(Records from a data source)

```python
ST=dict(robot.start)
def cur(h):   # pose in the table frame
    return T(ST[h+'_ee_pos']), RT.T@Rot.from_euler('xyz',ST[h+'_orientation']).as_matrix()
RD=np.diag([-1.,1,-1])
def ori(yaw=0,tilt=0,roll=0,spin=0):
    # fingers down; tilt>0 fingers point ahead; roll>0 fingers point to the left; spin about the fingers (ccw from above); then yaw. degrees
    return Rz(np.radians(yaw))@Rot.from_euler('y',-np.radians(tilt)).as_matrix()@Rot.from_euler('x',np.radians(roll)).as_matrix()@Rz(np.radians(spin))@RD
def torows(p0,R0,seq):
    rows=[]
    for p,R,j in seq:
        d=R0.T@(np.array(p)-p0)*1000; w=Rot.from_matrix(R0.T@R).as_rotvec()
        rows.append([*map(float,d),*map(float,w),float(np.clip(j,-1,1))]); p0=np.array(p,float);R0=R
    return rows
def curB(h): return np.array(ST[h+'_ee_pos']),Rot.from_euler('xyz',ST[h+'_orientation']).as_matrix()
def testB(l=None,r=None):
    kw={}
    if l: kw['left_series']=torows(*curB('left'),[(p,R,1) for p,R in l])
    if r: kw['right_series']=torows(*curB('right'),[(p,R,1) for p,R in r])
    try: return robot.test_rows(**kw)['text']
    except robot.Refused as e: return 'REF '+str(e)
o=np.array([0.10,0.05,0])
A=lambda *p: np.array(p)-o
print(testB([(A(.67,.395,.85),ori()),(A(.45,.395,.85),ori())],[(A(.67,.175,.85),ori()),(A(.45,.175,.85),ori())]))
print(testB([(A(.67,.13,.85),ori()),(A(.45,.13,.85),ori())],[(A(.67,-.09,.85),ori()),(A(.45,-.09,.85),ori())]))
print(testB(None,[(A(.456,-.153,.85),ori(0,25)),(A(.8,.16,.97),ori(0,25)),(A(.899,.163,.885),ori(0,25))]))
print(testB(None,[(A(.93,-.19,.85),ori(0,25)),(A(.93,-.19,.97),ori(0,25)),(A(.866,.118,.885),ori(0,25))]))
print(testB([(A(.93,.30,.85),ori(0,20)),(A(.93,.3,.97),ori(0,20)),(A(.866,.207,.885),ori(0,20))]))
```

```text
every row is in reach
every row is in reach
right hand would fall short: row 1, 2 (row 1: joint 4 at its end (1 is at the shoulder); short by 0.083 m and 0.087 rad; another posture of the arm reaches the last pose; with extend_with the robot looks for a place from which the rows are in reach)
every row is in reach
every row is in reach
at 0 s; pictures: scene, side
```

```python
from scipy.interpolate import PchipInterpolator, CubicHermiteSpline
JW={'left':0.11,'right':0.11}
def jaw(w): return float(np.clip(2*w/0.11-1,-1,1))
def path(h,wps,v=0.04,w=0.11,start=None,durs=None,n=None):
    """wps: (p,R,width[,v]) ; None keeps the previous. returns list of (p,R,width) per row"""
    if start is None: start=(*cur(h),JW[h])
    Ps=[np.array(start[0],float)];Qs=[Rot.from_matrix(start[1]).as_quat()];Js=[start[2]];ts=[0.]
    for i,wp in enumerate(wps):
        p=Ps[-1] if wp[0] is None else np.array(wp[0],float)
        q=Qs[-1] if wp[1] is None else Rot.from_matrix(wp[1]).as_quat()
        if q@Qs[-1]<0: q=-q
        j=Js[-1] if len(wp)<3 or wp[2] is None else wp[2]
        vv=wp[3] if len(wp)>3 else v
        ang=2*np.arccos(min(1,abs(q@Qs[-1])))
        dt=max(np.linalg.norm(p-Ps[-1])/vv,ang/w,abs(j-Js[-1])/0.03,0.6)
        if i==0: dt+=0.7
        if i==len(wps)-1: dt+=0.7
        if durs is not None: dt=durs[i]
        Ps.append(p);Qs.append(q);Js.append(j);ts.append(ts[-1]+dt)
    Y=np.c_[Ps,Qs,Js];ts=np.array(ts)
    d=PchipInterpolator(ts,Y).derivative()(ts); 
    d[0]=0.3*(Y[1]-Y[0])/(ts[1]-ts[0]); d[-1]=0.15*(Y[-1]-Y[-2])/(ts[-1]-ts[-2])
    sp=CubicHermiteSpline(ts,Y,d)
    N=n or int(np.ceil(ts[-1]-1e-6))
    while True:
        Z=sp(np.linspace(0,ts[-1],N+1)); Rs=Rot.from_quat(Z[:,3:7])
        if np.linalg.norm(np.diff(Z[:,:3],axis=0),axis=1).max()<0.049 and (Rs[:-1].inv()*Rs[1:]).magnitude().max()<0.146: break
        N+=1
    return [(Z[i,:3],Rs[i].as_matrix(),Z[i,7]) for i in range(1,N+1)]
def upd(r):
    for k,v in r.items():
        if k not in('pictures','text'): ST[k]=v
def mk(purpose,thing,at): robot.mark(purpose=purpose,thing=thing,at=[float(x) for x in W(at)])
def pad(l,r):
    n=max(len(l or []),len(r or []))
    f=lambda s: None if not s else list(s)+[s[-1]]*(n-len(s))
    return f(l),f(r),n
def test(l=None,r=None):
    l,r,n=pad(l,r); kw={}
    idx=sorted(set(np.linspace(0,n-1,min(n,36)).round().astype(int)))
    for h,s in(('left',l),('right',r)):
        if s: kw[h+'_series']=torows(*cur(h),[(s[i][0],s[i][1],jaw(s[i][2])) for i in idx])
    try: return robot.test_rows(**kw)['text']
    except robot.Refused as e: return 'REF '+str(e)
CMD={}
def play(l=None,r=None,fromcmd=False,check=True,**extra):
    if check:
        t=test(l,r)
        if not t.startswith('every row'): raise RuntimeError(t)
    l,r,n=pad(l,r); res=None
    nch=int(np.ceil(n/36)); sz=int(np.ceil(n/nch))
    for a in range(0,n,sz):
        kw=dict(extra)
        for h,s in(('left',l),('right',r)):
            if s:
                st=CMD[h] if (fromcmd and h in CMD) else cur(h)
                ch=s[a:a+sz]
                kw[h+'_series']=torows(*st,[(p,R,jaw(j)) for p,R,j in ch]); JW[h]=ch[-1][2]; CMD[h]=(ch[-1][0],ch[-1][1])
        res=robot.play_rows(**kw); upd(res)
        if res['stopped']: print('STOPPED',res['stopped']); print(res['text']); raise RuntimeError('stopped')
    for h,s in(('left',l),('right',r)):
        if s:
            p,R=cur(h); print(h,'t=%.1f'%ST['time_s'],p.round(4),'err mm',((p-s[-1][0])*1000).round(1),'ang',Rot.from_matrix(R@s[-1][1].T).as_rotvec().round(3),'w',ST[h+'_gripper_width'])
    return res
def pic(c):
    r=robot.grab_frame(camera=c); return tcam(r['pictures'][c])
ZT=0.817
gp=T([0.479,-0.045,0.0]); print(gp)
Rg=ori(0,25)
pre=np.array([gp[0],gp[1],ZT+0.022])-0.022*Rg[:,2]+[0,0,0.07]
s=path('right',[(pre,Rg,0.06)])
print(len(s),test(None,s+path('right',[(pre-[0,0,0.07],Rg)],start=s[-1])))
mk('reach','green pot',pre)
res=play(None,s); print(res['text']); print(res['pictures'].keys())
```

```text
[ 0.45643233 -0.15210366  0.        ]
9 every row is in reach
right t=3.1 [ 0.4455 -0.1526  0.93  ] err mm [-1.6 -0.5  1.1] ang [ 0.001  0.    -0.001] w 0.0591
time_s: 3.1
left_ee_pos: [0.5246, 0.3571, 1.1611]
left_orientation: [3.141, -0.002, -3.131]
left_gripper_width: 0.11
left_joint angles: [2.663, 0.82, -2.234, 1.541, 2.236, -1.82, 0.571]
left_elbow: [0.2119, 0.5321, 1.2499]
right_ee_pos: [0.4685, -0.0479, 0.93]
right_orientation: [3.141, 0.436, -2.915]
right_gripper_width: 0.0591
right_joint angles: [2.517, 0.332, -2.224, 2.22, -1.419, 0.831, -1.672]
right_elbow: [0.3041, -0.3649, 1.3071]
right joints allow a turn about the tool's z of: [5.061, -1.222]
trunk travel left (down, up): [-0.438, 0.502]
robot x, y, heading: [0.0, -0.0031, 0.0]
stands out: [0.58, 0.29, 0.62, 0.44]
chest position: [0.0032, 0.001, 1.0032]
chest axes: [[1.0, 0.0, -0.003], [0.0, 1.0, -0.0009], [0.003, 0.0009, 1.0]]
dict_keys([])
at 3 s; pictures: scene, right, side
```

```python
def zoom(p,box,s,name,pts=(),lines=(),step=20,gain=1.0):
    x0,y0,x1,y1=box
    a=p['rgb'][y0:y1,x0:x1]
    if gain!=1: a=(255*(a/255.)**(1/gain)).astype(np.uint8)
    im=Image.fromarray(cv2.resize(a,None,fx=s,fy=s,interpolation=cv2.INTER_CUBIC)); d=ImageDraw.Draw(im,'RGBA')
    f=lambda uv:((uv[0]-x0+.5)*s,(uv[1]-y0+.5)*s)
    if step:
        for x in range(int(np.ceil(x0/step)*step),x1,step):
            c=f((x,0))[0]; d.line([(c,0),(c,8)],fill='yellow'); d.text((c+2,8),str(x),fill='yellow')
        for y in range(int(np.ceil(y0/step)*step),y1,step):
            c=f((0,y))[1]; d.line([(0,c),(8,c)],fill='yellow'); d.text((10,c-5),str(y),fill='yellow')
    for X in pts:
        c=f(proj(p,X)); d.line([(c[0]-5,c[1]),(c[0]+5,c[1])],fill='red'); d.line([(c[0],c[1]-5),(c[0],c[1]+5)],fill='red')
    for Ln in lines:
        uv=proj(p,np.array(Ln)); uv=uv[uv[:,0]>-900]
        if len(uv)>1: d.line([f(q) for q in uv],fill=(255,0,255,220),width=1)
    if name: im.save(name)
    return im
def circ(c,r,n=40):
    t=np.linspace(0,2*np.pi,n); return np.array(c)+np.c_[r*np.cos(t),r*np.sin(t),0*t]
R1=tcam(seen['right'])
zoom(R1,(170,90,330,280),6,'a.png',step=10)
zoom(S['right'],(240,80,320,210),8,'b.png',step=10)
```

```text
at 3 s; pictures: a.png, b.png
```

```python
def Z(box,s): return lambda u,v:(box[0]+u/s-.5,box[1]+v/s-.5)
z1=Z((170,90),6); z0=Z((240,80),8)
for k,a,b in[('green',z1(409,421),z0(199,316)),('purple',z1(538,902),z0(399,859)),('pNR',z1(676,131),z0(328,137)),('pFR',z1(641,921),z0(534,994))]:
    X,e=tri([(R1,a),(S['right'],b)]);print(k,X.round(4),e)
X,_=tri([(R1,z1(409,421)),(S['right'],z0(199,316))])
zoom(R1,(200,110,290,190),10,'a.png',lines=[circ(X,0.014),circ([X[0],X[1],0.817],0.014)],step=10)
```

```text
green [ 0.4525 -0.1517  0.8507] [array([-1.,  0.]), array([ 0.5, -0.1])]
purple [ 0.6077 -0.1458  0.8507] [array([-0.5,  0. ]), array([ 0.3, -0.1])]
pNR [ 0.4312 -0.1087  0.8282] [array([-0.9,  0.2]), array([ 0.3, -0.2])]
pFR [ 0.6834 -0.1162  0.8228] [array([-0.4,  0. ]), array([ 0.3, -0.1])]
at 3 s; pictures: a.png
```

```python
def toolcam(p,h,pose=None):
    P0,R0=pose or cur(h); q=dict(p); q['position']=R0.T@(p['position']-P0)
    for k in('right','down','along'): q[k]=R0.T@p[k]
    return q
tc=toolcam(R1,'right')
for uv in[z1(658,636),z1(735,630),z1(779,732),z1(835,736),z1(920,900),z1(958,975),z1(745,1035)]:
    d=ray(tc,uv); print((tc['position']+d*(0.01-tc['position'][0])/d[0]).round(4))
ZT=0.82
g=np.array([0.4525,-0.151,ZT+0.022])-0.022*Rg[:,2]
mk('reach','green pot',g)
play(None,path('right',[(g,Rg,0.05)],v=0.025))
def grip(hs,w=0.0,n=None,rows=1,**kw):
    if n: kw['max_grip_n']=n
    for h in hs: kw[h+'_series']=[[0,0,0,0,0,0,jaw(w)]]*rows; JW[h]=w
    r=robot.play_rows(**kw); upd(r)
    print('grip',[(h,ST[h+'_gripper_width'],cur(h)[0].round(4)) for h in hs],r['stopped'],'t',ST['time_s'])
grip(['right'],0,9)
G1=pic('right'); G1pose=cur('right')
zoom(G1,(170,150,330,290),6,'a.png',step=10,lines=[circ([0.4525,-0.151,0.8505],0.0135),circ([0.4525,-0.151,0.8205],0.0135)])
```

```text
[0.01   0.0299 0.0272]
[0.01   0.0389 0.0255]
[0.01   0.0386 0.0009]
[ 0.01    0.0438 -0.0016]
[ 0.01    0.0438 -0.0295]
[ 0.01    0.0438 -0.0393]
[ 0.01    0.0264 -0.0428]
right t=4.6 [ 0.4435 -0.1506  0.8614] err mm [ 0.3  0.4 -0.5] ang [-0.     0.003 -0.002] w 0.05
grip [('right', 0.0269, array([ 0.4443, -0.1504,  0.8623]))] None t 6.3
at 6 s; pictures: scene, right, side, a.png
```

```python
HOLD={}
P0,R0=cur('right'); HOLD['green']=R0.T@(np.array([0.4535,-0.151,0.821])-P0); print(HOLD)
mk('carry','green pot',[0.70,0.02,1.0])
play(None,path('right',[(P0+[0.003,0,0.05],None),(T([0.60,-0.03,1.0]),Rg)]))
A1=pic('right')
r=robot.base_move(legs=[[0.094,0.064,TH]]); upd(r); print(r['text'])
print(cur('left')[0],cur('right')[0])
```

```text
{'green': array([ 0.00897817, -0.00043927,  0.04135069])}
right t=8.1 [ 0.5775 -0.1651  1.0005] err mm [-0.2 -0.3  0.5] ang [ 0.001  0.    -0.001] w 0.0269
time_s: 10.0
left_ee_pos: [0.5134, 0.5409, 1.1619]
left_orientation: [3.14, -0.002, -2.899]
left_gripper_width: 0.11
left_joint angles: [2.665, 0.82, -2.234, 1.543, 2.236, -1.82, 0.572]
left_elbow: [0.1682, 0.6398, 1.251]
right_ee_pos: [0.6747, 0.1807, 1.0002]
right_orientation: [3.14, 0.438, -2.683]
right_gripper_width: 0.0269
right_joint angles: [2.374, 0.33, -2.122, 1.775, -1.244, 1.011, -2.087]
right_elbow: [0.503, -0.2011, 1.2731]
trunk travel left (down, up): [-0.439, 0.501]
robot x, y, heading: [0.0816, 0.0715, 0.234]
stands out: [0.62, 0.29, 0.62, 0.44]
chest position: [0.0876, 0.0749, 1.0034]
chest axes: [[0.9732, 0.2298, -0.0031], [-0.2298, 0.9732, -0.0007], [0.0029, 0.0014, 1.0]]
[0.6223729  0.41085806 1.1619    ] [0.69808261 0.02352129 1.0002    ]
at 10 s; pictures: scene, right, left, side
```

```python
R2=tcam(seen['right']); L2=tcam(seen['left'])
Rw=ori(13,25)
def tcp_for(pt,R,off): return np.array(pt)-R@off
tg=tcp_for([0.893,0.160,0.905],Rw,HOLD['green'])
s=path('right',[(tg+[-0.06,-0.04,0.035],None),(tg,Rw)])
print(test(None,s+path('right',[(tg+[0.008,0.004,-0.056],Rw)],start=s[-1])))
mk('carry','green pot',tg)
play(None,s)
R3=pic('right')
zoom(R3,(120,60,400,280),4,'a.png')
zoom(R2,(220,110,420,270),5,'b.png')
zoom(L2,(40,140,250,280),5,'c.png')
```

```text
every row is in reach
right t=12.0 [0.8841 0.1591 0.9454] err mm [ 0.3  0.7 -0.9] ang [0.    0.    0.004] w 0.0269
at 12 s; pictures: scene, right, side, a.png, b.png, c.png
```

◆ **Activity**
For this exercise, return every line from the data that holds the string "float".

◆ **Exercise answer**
        rows.append([*map(float,d),*map(float,w),float(np.clip(j,-1,1))]); p0=np.array(p,float);R0=R
def jaw(w): return float(np.clip(2*w/0.11-1,-1,1))
    Ps=[np.array(start[0],float)];Qs=[Rot.from_matrix(start[1]).as_quat()];Js=[start[2]];ts=[0.]
        p=Ps[-1] if wp[0] is None else np.array(wp[0],float)
def mk(purpose,thing,at): robot.mark(purpose=purpose,thing=thing,at=[float(x) for x in W(at)])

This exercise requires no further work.